The proposed merger between Canadian energy company Fortis and Poughkeepsie-based CH Energy Group, parent of Central Hudson Gas and Electric Corporation, has stoked several flames of opposition to and concern about the union. Senator Schumer was in Newburgh and Poughkeepsie earlier this month, urging top brass at both companies to answer questions.
Steven Lant is chairman, president and CEO of CH Energy Group. He says he and Fortis CFO Barry Perry would like to meet face-to-face with Schumer.
Repeated calls to Schumer’s office were not returned in time for this broadcast, so it is not known whether the senator’s questions have been answered satisfactorily. Again, here’s Schumer from his press conference at the beginning of May.

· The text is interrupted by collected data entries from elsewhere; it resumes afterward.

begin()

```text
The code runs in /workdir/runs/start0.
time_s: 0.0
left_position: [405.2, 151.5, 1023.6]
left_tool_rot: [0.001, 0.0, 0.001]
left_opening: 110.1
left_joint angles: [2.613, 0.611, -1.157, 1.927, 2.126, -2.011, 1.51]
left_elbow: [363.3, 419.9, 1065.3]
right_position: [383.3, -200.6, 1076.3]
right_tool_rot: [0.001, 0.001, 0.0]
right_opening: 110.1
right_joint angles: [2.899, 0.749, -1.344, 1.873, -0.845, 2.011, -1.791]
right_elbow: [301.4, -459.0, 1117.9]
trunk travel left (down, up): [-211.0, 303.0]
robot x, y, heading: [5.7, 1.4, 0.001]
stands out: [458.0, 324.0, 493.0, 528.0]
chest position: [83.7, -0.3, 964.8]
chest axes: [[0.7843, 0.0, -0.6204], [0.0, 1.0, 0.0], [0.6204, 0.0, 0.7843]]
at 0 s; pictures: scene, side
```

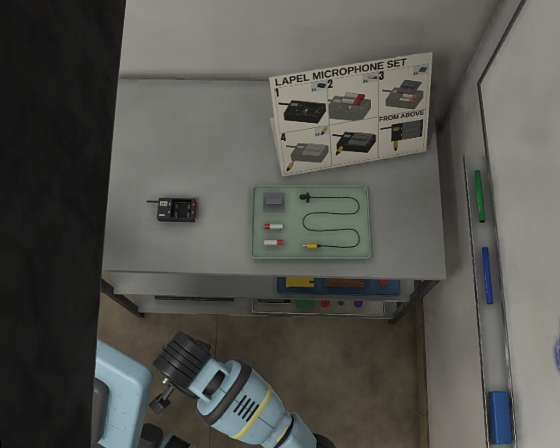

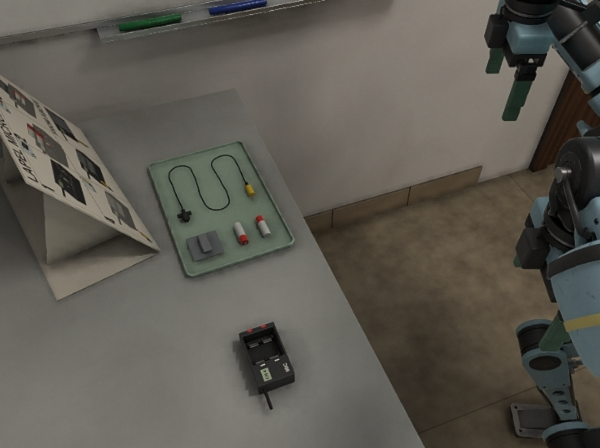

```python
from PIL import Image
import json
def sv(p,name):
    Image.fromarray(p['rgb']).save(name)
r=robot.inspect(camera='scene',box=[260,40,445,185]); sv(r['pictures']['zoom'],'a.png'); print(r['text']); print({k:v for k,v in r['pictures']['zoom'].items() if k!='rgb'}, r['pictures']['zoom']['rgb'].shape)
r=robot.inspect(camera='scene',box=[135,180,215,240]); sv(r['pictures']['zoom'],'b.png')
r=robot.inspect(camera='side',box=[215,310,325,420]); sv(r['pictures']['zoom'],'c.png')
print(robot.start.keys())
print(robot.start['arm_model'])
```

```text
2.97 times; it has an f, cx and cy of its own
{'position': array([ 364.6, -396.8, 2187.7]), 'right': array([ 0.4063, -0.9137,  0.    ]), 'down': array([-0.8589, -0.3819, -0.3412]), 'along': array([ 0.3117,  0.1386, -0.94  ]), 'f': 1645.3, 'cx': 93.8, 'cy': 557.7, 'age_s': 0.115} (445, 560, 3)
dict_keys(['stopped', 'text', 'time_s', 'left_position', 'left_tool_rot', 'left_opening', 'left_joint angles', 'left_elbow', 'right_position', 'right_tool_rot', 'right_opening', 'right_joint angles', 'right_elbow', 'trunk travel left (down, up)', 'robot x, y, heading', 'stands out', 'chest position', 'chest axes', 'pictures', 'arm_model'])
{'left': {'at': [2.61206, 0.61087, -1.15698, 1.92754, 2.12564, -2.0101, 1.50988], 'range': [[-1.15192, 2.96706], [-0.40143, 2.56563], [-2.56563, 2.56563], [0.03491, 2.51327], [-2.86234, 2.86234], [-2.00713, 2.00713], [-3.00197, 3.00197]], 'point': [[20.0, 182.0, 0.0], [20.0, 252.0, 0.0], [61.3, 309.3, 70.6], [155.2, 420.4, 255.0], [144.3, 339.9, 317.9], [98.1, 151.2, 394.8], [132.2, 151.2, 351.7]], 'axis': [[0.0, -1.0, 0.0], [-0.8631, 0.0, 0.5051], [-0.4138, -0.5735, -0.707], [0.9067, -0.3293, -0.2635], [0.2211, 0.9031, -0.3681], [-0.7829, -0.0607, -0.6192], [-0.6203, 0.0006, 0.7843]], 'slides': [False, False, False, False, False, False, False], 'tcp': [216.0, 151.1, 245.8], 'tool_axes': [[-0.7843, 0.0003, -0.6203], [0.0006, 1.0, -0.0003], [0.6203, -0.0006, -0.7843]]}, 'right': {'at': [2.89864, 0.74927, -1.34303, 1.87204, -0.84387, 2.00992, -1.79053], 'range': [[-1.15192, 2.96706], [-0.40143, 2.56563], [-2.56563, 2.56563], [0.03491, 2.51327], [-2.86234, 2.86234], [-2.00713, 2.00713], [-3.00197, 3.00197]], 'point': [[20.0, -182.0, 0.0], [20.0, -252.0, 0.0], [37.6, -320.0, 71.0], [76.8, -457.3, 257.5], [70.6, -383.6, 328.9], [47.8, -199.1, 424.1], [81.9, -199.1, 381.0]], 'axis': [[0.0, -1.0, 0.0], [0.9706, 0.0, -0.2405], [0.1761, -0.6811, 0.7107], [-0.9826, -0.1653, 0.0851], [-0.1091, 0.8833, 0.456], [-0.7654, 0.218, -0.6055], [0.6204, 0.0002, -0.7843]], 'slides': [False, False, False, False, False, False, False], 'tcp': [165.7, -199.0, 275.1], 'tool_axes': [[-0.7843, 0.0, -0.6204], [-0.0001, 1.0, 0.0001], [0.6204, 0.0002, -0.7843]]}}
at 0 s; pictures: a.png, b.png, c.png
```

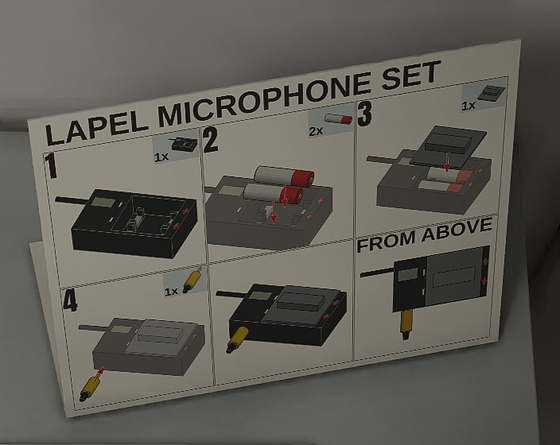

The letter to Schumer, dated May 14 and released by Central Hudson Thursday afternoon, answers four questions: How will the transaction affect ratepayers? How will the transaction affect infrastructure investment? How will the transaction affect green energy investments? And, what preparations are being made for future storms?
Schumer and others, including elected officials, have expressed concern that the ratepayers would end up picking up some of the tab of the actual deal. Lant and Perry write to Schumer that no external costs of the transaction or goodwill will be reflected in rates under any circumstances. Schumer and others are also concerned that a one-year rate freeze is too short a timeframe. CH Energy’s Lant says there likely will be rate hikes after the freeze period ends.
He says that will be up to the Public Service Commission to decide. And that $50 million in customer benefits is based upon a joint proposal from Fortis and CH Energy filed in January.